Tower cranes: a real alternative to lattice boom cranes?

The constant search for higher rated power, taller towers and longer blades has pushed wind turbine manufacturers in an arms race to secure a position in an extremely competitive market.

Today in the onshore market there are machines with rated power close to 6MW, hub heights in a range of 150-165m and blades longer than 80 m. Several projects are currently under development considering these massive sizes.

Lately I have had the opportunity to analyse in depth a new solution which is emerging as an alternative to the traditional lattice boom cranes: the tower cranes.

I have analysed two scenarios, one with the standard lattice boom crane and an alternative scenario with the tower crane.

Standard scenario: lattice booms crane

Lattice boom cranes such as the Liebherr LG1750 have been the standard solution for the installation of the latest generation of turbines, with a tower height in a range up to 140+m.

This type of crane can be moved fully assembled between positions under certain assumptions (such as a very low road longitudinal slope and minimum road width of more than 6m).

If the crane has to be dismantled a substantial area for the boom assembly and disassembly process will be needed (in red in the image below).

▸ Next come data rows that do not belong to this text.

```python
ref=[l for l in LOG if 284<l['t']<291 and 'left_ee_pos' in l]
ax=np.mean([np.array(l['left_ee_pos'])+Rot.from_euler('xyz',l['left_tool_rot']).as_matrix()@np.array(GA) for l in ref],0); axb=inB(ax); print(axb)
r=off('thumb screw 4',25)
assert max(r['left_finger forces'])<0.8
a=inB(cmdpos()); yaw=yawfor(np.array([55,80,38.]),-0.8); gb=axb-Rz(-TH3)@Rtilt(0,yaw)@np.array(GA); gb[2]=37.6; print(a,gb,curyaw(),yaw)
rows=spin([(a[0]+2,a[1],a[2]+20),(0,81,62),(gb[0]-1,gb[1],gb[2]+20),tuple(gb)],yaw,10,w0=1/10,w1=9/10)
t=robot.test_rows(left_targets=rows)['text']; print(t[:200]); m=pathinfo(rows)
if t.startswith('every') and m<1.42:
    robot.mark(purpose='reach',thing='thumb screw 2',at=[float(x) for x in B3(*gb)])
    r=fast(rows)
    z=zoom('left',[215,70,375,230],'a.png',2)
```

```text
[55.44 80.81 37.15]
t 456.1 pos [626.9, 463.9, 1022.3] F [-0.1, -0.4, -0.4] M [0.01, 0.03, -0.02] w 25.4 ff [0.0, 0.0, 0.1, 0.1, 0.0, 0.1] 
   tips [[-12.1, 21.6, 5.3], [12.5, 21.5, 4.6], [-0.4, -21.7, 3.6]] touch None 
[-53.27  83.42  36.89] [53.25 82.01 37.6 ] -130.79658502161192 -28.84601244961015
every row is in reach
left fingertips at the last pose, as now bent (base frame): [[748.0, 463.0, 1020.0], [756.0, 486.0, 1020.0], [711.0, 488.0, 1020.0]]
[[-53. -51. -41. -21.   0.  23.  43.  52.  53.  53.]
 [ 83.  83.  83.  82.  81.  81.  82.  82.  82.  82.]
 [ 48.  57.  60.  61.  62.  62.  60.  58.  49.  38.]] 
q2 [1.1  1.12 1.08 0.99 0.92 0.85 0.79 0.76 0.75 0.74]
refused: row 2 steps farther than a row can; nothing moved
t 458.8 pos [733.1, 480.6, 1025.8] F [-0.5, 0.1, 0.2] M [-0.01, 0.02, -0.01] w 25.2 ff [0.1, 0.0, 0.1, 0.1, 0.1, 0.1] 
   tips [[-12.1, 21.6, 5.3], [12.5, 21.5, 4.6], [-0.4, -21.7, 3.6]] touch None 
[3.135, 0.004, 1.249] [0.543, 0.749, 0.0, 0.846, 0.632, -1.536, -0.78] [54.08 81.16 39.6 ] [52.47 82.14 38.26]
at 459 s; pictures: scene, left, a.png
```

Other characteristics that can have an impact on the project are:

  • A mountainous landscape: in this case the boom assembly area would be even more essential. This will have a substantial impact of civil works cost.
  • Very high installation rates (such as 3 or 4 turbines per week). The limited stock of lattice boom cranes suitable for this hub heights worldwide create a risk: either you book the cranes two years in advance (giving up the possibility of changing the schedule) or you wait - with the risk of losing the crane availability slot.

Alternative scenario: tower cranes

The idea of using tower cranes for wind turbines installation is not new in the onshore sector.

Said that, as far as I was aware of, the use of this typology of cranes has been negligible in the last few years.

Not so many references can be found in America or Europe. One example would be the installation of Gamesa’s G114 of 2,5MW 156m steel tower at the Borja Wind farm (Spain). The crane used was the Liebherr 1000 EC-B 125.

Common sense tells me that the experience turned out not to be very positive (otherwise I presume that the concept would have been replicated, while that does not seem to be the case).

More recently, new models from Krøll Cranes have been used in wind farms at the opposite side of the planet, in Thailand and Australia.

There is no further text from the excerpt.